После того, как Влад закончил говорить, Богорад молчал семь минут – большие электронные часы над черной дырой тоннеля не позволяли ошибиться.
– Понятно, – сказал он наконец. – Да. Так – понятно.
– Вы в безопасности, Захар, – зачем-то успокоил Влад. – Но мы с вами встречались в общей сложности одиннадцаь раз… и подолгу разговаривали… К сожалению, вы
– Я не о том думаю, – сурово сказал Богорад.
И Владу почему-то стало совестно. Он подумал о Богораде хуже, чем сыщик того заслуживал.
Влад ничего не сказал Анжеле об этом письме. Он вообще держал от нее в тайне свою переписку с Богорадом. Анжела презирала сыщика и не любила его. Ровно как и Богорад презирал и не любил Анжелу.
Успех, наплодивший, как кроликов, Владовых поклонников и «друзей», расплодил и врагов. Люди, которых Влад никогда не видел, разражались рецензиями такой степени злобности, будто Влад с детства был их соседом на общей кухне. Находили, что Гран-Грэм примитивен, весь состоит из расхожих клише, что он слишком мрачен для подростков, что он, с другой стороны, создает у них неправильное представление о жизни. Что дети, измученные несоответствием между миром Гран-Грэма и их собственным реальным миром, зарабатывают неврозы и впадают в депрессии. Что весь сюжет, антураж и даже развязка «слизаны» автором Гран-Грэма с других, менее популярных, но куда более достойных детских произведений; появлялись авторы этих произведений и рассказывали, что их текст, оказывается, много лет был доступен в электронной сети и автор «Гран-Грэма» наверняка ознакомился с ним, прежде чем написать первую строчку своей «мыльной эпопеи».

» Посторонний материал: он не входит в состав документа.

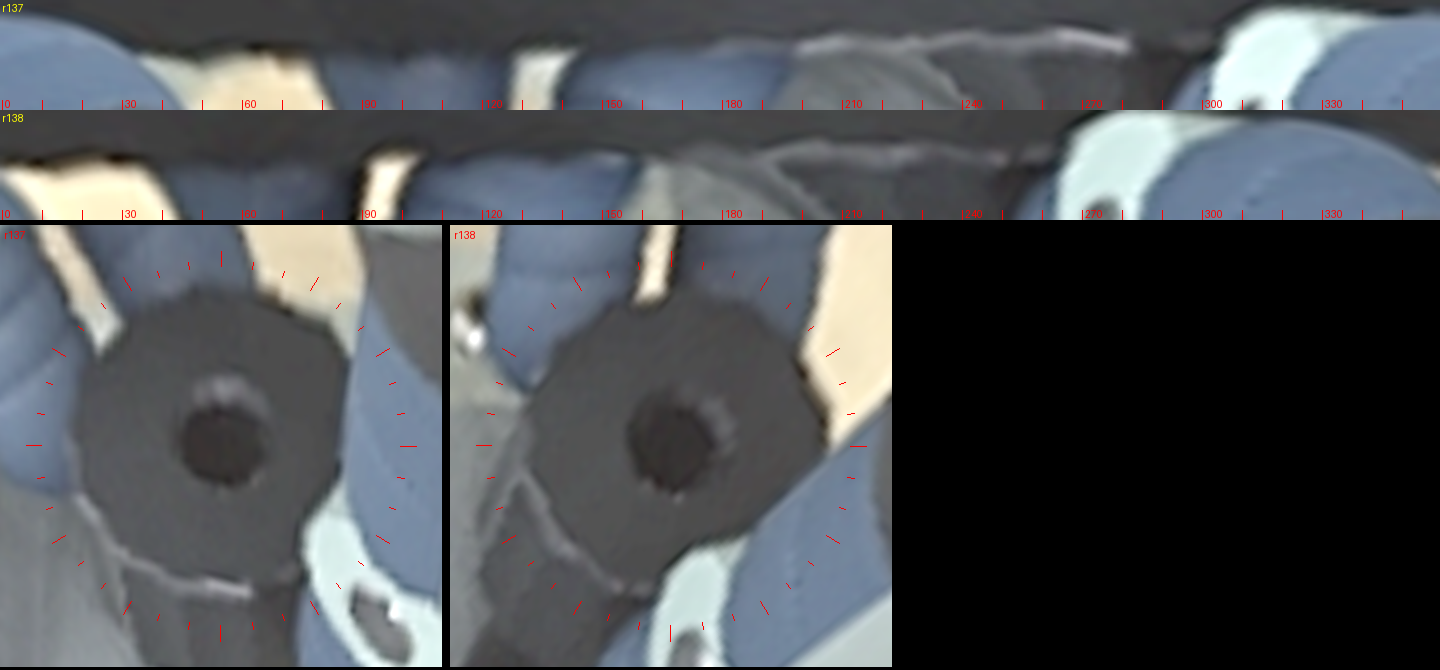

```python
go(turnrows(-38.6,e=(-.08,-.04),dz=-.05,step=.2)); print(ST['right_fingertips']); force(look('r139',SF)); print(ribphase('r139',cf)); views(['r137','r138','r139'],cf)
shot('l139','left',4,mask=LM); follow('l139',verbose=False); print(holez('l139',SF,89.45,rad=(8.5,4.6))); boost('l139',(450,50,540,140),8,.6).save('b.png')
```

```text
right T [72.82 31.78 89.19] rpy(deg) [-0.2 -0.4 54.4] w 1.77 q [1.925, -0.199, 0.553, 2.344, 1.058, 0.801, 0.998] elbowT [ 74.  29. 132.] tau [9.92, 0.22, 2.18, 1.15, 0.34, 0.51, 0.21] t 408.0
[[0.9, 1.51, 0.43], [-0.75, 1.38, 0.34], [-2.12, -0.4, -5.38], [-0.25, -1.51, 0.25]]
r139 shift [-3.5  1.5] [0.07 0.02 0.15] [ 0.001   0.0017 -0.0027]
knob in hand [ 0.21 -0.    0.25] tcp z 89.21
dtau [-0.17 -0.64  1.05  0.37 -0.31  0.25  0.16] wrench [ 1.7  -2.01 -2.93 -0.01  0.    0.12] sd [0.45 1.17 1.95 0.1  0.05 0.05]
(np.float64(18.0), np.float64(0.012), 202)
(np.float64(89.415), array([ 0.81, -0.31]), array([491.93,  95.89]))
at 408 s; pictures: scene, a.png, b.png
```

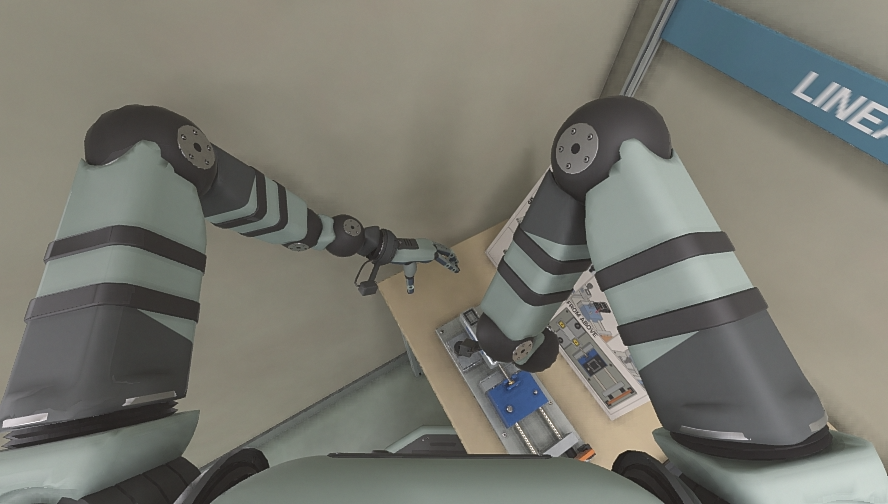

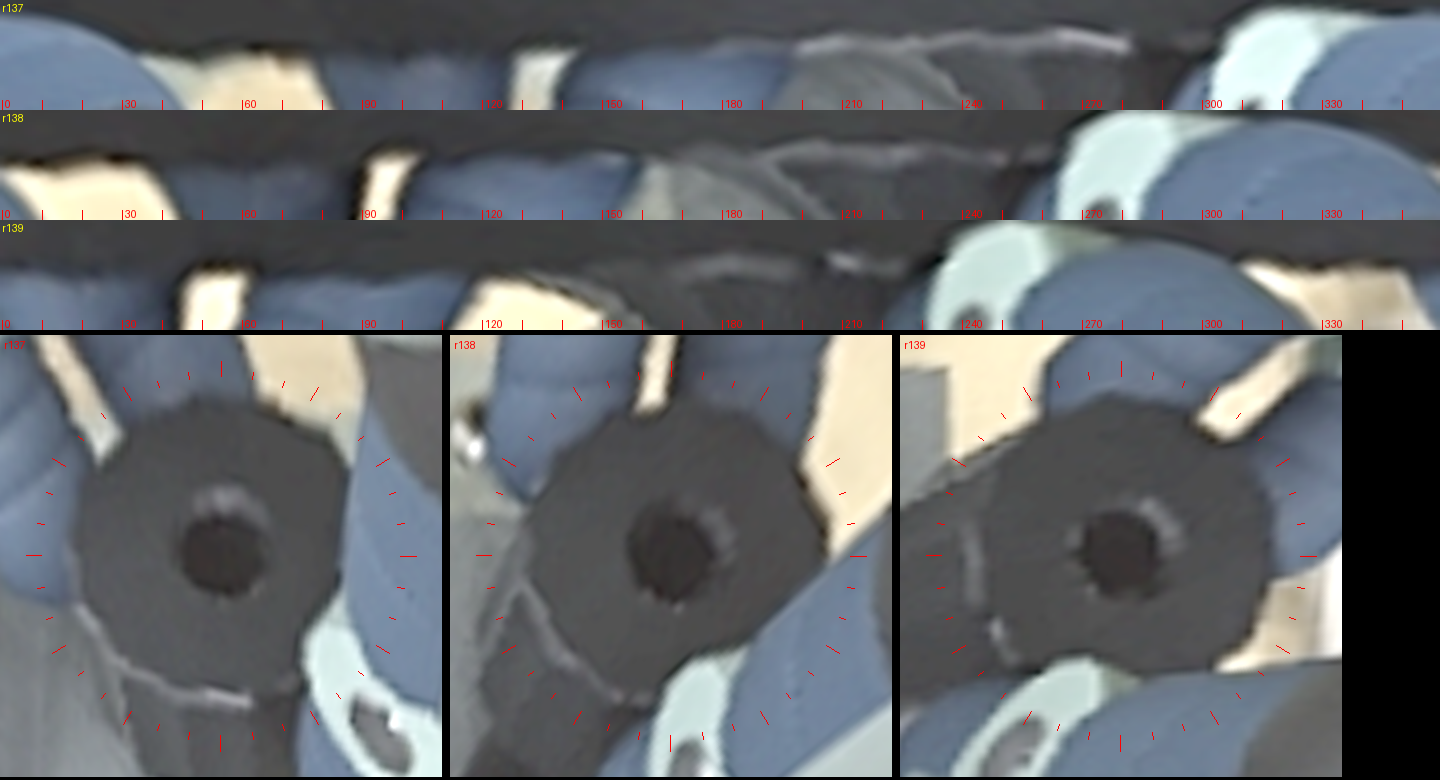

Доставалось читателям. Они, «как бараны», спешили скупить «писанину сомнительного качества», и двигала ими «те же представления о моде, что заставляют созревающих девочек тщательно копировать шмотье, прически и макияж популярных эстрадных пискух».

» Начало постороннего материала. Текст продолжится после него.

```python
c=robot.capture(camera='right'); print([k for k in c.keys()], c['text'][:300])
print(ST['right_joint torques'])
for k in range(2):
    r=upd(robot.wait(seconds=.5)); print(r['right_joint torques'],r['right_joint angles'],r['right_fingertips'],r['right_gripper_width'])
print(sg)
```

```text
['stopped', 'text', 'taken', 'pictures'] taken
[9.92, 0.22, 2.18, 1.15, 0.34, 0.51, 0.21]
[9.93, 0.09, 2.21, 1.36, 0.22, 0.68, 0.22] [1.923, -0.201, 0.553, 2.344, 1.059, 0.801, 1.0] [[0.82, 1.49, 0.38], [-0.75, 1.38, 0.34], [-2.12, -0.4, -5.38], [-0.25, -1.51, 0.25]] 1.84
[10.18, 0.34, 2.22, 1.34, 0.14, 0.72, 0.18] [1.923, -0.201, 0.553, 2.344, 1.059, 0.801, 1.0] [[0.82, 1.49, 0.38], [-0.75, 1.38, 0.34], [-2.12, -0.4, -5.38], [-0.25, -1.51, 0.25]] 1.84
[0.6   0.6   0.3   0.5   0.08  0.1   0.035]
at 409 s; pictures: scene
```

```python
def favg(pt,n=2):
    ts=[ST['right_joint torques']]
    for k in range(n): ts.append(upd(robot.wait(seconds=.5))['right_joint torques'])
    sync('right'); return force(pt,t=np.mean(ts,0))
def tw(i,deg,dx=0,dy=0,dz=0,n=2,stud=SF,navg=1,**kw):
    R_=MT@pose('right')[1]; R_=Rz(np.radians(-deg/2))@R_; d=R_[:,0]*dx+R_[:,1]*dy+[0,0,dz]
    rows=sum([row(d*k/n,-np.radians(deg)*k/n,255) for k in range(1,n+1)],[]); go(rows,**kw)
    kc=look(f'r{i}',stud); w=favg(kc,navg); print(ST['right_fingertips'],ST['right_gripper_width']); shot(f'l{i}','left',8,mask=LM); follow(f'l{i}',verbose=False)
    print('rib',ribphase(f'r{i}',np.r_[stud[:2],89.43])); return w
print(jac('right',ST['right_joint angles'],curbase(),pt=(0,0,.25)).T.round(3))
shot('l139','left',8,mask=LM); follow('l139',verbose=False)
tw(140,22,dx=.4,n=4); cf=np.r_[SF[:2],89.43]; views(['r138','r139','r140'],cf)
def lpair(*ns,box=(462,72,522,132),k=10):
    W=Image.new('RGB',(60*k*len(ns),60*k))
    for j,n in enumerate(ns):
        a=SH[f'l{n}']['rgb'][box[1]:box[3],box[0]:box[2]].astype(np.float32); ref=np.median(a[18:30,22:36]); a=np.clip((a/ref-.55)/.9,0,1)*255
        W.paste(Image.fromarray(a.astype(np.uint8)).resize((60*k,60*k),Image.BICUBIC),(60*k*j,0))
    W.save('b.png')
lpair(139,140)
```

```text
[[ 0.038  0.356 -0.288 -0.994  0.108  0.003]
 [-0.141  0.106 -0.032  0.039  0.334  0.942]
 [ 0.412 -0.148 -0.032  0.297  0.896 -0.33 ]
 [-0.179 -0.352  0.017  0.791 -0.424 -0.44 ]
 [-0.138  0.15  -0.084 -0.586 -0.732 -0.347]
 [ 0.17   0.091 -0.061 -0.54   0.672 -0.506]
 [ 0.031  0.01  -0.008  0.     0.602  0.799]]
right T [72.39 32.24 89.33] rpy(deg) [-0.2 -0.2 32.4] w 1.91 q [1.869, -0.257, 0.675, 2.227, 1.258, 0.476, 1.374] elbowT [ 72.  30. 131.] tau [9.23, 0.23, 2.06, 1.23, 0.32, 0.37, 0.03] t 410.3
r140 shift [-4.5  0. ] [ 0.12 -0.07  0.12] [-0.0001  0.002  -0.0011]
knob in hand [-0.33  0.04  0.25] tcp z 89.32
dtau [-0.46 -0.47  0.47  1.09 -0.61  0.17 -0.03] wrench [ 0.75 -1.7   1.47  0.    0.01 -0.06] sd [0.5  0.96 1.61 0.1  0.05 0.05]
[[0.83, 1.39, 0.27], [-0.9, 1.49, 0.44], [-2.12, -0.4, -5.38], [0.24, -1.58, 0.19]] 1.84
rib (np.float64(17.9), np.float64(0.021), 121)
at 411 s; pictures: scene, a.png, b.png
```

И, наконец, доставалось лично Владу: его обвиняли самое меньшее в бездарности и продажности. От других, более экзотичных обвинений Анжела скрежетала зубами и лезла на стену; Влад, раньше очень обижавшийся на любую, прежде всего несправедливую, критику, теперь был как дубовое бревно под кнутами. Экзекуторы потеют и тужатся, а бревно не испытывает даже злорадства от собственной непрошибаемости.
У него был другой, куда как более весомый повод для отчаяния. Он опустел, как проколотый мешок. Он не был способен придумать даже текст для поздравительной открытки. Идеи, кураж, слова, образы – все это куда-то подевалось; Влад чувствовал себя шкурой медведя, когда-то могучего и грозного. Медведя выпотрошили (кто? когда? как?!), шкуру набили соломой и отрубями. Зверь выглядит, как прежде, у него каким-то образом сохранилось ясное сознание – но не осталось воли, желаний, утонула искорка, бегущая по экрану монитора, затих голос, когда-то диктовавший слова и строки, диктовавший давно, со школьных еще времен, когда Влад писал в школьной тетради про пришельцев и роботов…
Иногда он садился к компьютеру и усаживал перед собой тряпичного Гран-Грэма. Он набирал фразу, которую хотелось сразу же убить – пока никто не прочитал. Он убивал эту фразу и писал новую, ничуть не лучше. Убивал и ее; долго сидел, ожидая, пока что-то сдвинется в мозгу. Перечитывал отрывки, написанные раньше, несколько месяцев назад; иногда правил их, иногда отправлял в корзину. Слова не шли, внутренний голос молчал, Влад чувствовал себя покойником, по ошибке затесавшимся среди гостей на веселом банкете.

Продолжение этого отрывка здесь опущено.